Big tax break angers officials

Law misreading gives higher Md. deductions to college-plan donors

Revenue loss irks legislators

January 19, 2002|By Alec MacGillis | Alec MacGillis,SUN STAFF

Using its own interpretation of a new state law, the board that oversees Maryland's new college savings program has given hundreds of wealthy taxpayers a $25,000 income tax deduction instead of the $2,500 they were supposed to receive.

The board's action - which cost state and local governments more than $2 million in lost revenue for last year - drew an angry reaction yesterday from state lawmakers, who vowed to close the loophole retroactive to Jan. 1.

"We've been had," Sen. Patrick J. Hogan, a co-sponsor of the law, said at a hearing in Annapolis. "We set this up to encourage people to save for college, not as a tax shelter, and that's what this has turned into."

Sen. Robert R. Neall warned that future funding of state college savings programs was in peril because of the board's interpretation.

"I'm not going to vote for any more of this stuff until we get an explanation," said Neall, an Anne Arundel Democrat. "I'm embarrassed, and I'm angry."

The law creating the Maryland College Investment Plan, which took effect last year, allows residents to contribute to any of 10 funds offered by the state Higher Education Investment Board. The legislation provides for state income tax deductions of up to $2,500 for contributions to "each investment account" in the year the contribution was made.

The investment board, on an assistant attorney general's advice, took that to mean taxpayers who contributed at least $2,500 to any of the 10 investment options could receive the deduction for each one, for a total tax break of $25,000. The board trumpeted the plan's tax advantages in marketing the plan.

But legislators said yesterday that they never intended such a generous deduction.

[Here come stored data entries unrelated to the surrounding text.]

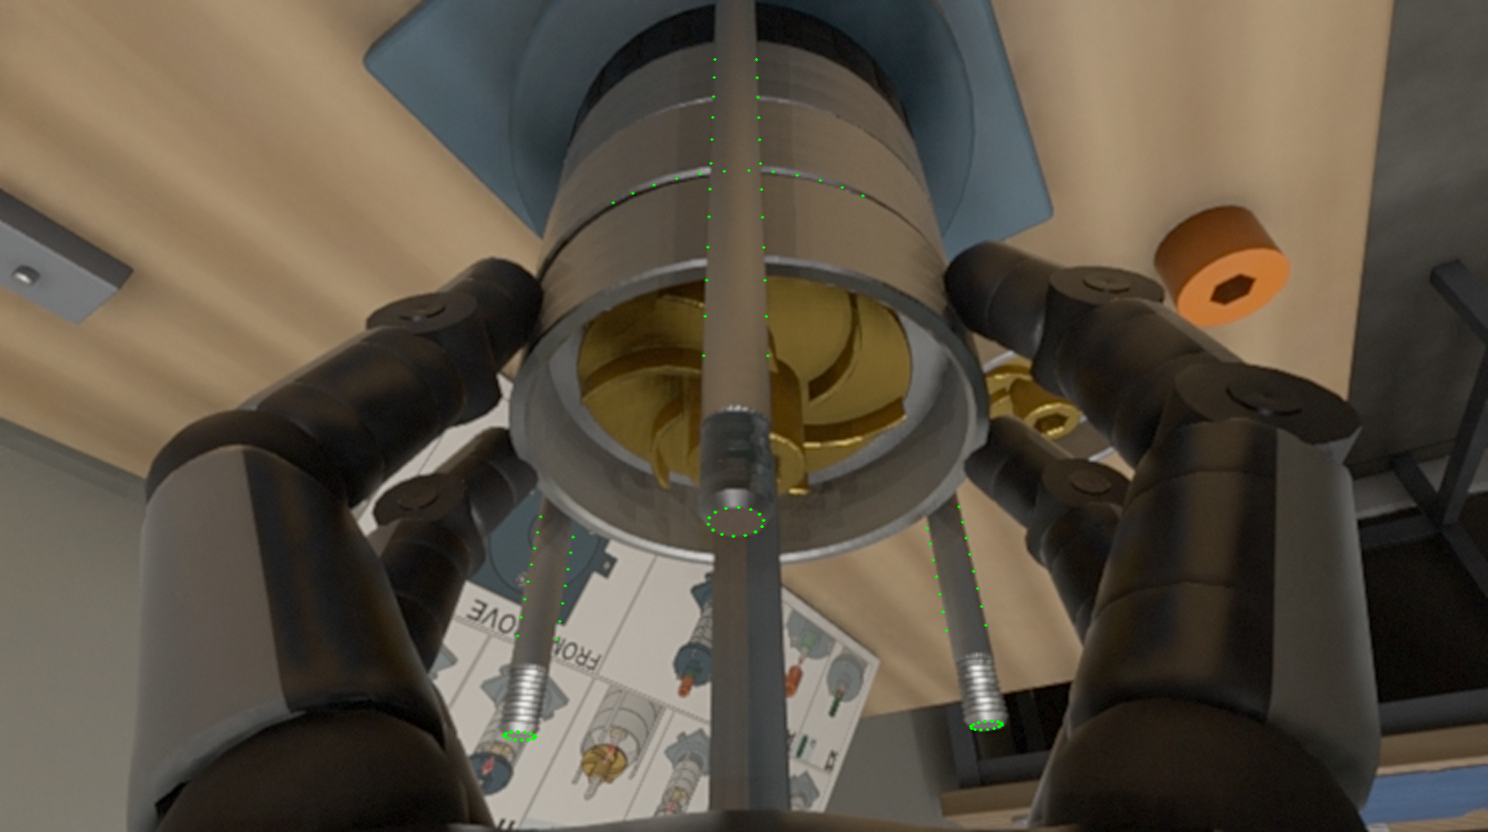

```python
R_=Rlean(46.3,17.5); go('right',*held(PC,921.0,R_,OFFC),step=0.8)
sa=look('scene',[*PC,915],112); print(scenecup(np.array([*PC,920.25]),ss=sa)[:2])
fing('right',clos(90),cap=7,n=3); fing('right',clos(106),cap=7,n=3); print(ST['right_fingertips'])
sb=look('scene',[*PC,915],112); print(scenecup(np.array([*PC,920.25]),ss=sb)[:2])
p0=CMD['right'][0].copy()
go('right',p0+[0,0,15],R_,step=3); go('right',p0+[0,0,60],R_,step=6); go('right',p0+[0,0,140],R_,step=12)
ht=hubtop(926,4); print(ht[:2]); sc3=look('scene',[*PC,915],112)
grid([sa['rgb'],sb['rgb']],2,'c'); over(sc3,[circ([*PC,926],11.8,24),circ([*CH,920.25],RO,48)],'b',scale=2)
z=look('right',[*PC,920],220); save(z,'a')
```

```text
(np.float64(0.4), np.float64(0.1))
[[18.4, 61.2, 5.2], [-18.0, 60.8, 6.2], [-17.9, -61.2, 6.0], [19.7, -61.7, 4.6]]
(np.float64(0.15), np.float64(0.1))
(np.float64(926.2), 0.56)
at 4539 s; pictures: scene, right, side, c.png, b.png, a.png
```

The law, they said, gave taxpayers a break of only up to $2,500 for their overall investment in the various funds.

Lawmakers rebuked leaders of the investment board, saying they could have asked the General Assembly for clarification of its intent. They also noted that residents have apparently taken full advantage of the interpretation.

Between Dec. 10, when the plan started accepting contributions, and Dec. 31, about 13,000 accounts worth more than $100 million were created for college-bound children. Of those, 784 accounts included contributions to all 10 funds, making the investors eligible for tax breaks for every fund.

More than 3,000 other accounts were opened in more than one fund, also allowing those investors to qualify for more than the intended $2,500 deduction.

In theory, said Sen. Barbara Hoffman, a Baltimore Democrat and chairman of the Senate Budget and Taxation Committee, two parents and two grandparents could each contribute to 10 different accounts for one child and gain $100,000 in tax breaks.

Said Sen. Edward J. Kasemeyer, a Howard County Democrat and the law's other sponsor, "The purpose of this whole thing was to provide a vehicle for the average Joe for his kid to go to college. Look at the numbers of those who bought 10 funds for their kid. It would suggest this has become a tax shelter vehicle. ... "

Lawmakers excoriated the investment board's leaders for not consulting them. "I'm looking for one scintilla of evidence that this legislature ever interpreted this" as a $25,000 tax break, said Neall.

Ambiguous language

Edwin Crawford, the chairman of the investment board, and Joan Marshall, executive director of the state's college savings plans, said they did their best to make sense of what they called ambiguous language in the law.

They said they considered that Virginia allows a $2,000 deduction for each college savings fund. They also considered that Maryland's other college savings plan, the PrePaid College Trust, technically allows $2,500 deductions for more than one account in one year - though only a handful of the plan's thousands of participants have taken advantage of that.

Crawford and Marshall said they asked Maryann O'Donnell, the assistant attorney general assigned to the investment board, for an opinion, and she interpreted the maximum tax break as $25,000. After the hearing, O'Donnell defended the board's decision not to ask the law's sponsors what they meant in the law.

`This was not pillage'

The board has calculated that its interpretation of the law cost state and local governments about $2.7 million in lost tax revenue for 2001. Its officials noted that some of that revenue would have been lost eventually if taxpayers deducted some of their excess investments in a subsequent tax year, as the law allows. "This was not pillage," Crawford said. "Did some people prevail in taking more than was hoped for? Yes. Was it a massive amount of money? No."

Lawmakers were alerted to the board's interpretation in a Dec. 17 letter from Comptroller William Donald Schaefer. In the letter, he said he would comply with the board's interpretation in assessing 2001 state taxes because the $25,000 deduction was being "actively marketed," and retracting it would cause confusion.

At the same time, Schaefer urged the legislature to "clarify its intention" for 2002 and later years.

Hoffman promised that the lawmakers would do so. "You can be sure there will be legislation on this," she said.